China turns a page with two sessions to convene in May: Global Times editorial

Source:Global Times Published: 2020/4/29 21:18:40

Photo: Xinhua



This year's two sessions, China's most important annual political events, will convene on May 21 and May 22, according to an official announcement made on Wednesday.

On the same day, Beijing, Tianjin and Hebei announced they would lower their emergency response to the COVID-19 epidemic from the top level to the second one. Beijing will also remove quarantine requirements for visitors from low-risk parts of the country. The successive announcements are milestones, showing that China has firmly controlled the epidemic and ushers in a new era to fully resume economic and social activities while making prevention and control work normal. 
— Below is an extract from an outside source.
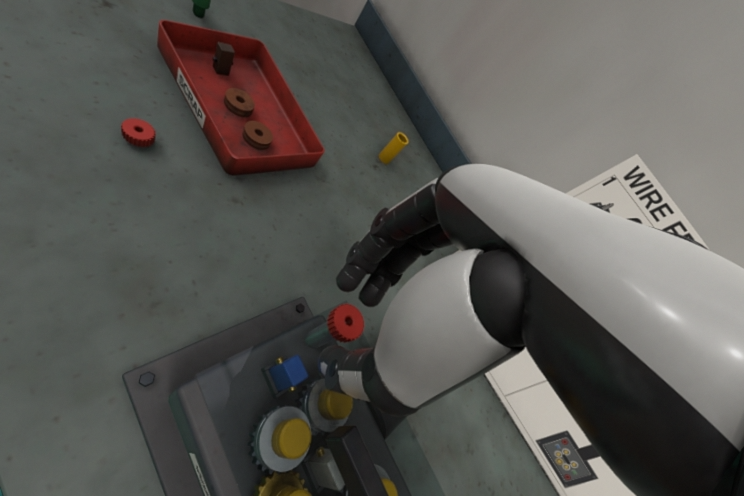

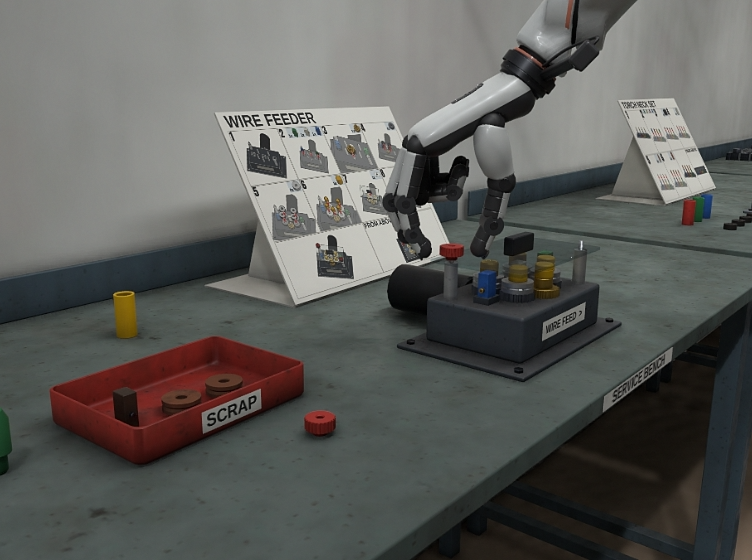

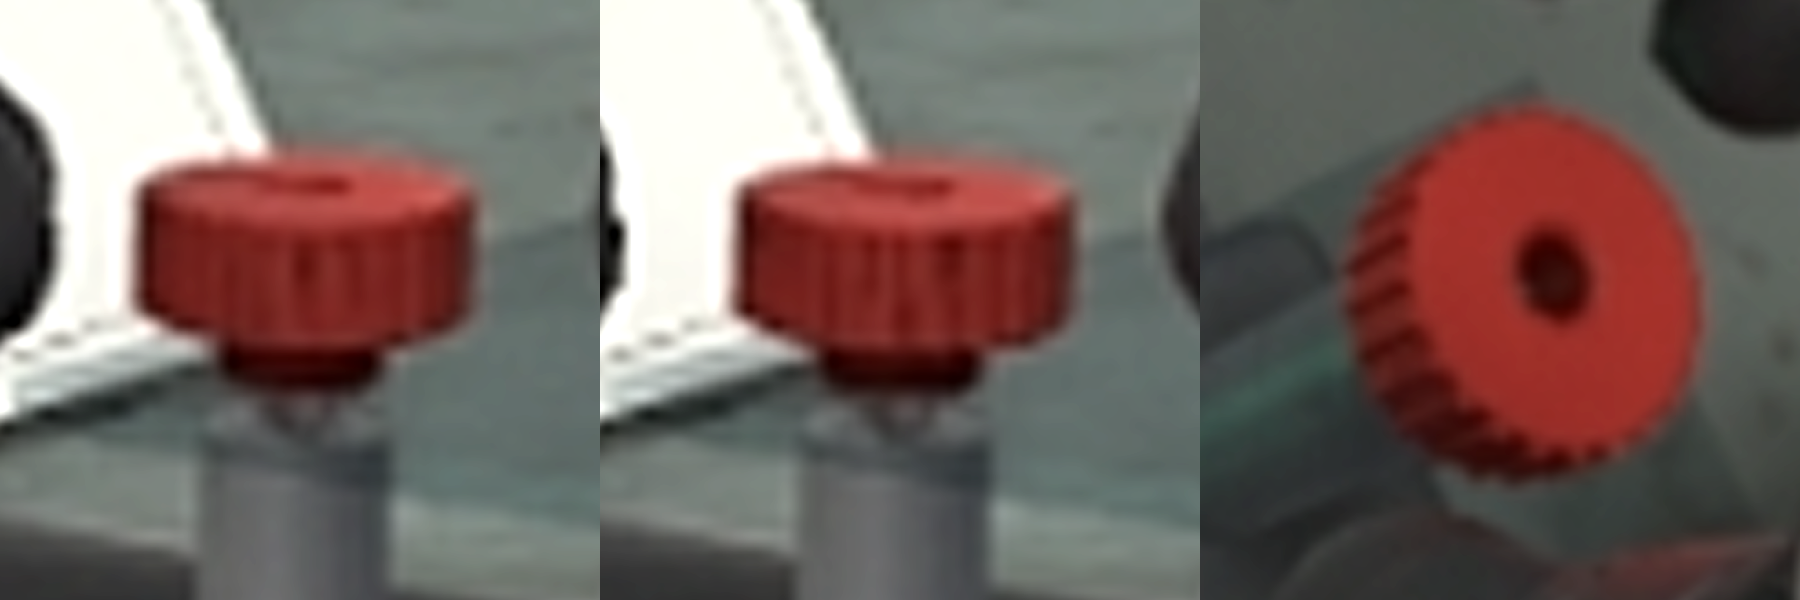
The two sessions will finally convene in Beijing after being postponed by more than two months. It means thousands of deputies and representatives from all over the country will gather in the capital city to attend the country's largest legislative and political consultative conferences since the outbreak of the epidemic. This is the best signal that China has brought the epidemic under control and demonstrates the capabilities and confidence of the country with a population of 1.4 billion. 

Witnessing the earlier outbreak of the coronavirus in the world, China is one of the first few countries to explore ways to tamp down the epidemic as well as to end economic shutdown and resume production. China has made great efforts to reduce the number of infections to zero in strict accordance with the epidemiological requirements, and scored a success. It has also strictly guarded against imported cases and domestic rebounds, which has sustained its anti-epidemic results from the first stage. 
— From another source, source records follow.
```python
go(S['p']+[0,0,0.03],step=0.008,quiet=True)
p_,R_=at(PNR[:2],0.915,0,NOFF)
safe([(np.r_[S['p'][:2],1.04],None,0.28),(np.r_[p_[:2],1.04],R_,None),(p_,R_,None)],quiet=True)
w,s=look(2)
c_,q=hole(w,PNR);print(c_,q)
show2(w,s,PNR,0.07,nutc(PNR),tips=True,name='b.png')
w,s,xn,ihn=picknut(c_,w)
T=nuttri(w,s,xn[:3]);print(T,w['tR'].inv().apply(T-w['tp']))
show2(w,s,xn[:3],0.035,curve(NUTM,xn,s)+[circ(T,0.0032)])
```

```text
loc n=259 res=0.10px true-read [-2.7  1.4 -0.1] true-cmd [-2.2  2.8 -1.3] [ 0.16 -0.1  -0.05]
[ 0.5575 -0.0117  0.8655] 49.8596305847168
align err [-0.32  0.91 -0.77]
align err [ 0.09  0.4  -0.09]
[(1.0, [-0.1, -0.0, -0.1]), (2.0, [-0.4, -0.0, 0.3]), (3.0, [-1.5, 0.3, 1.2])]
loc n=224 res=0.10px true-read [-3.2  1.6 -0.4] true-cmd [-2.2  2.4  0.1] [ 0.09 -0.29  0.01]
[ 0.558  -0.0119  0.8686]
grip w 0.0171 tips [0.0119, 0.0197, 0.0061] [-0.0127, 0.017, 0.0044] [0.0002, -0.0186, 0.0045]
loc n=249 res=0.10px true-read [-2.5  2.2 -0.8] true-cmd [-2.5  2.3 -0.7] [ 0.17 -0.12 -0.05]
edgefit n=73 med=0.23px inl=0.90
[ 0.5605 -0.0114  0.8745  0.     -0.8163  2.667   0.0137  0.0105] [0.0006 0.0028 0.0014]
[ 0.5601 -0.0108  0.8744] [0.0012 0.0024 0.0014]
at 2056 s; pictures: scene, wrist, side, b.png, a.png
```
The outside world lacks knowledge about China's situation. As the pandemic rages on in the US and Europe, people there can't imagine what China has been doing. The number of infections in the US exceeded 1 million hours before China's decision to fix the dates for the two sessions. Globally, there are more than 3 million confirmed cases. Against this backdrop, China's achievements are particularly prominent. 
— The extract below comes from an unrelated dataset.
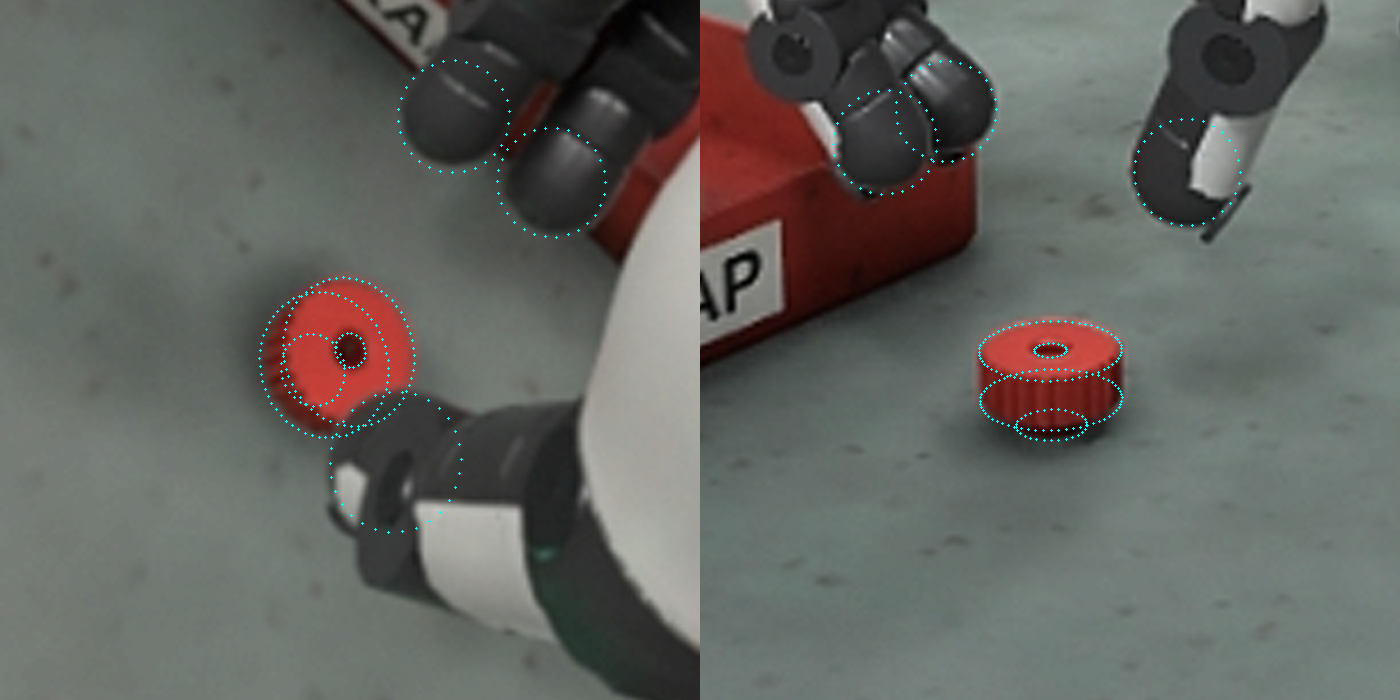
Washington, which is shirking its responsibility for its failures in handling the pandemic for political reasons, accused China of covering up infection and death figures. It also claimed China "falsified" its anti-epidemic results. The best answer to the smear is to steadily normalize daily life in China.  

No country can fabricate the recovery of businesses, the relaunch of tourism and resumption of traffic during rush hours, nor can it falsify people's consumption enthusiasm after the epidemic and the leisure group chats on social media. It's easy to tell whether a city has resumed normal life or if it is still struggling. 

China has made a solid step from fighting the coronavirus to recovering its economy. Each decision was not impulsively made, but carefully planned. Although there are many ways to curb the epidemic, China's approach will definitely be evaluated by history as one of the most successful. Lies about China's endeavors against the pandemic will eventually be crushed by facts. 

The pandemic is far from over. The people's fight against the coronavirus is still in the early stage and a graver situation may come next winter in the northern hemisphere. China needs to stay on high alert and cannot and should not lessen its prevention and control work as life returns to normal. It's firmly believed that Chinese people agree on this. China's prevention and control has become a new normal. It is constantly scanning every corner of the society and is ready to cut any new infection chains. 

Normalizing economic and social life will provide China with abundant capital to handle international affairs. No matter how the pandemic fight changes, China will take the initiative. It will have plenty of opportunities to smash US attacks. No challenge can crush us as long as we continue to properly manage ourselves, maintain one of the highest production resumption rates and prevent the rebound of the epidemic.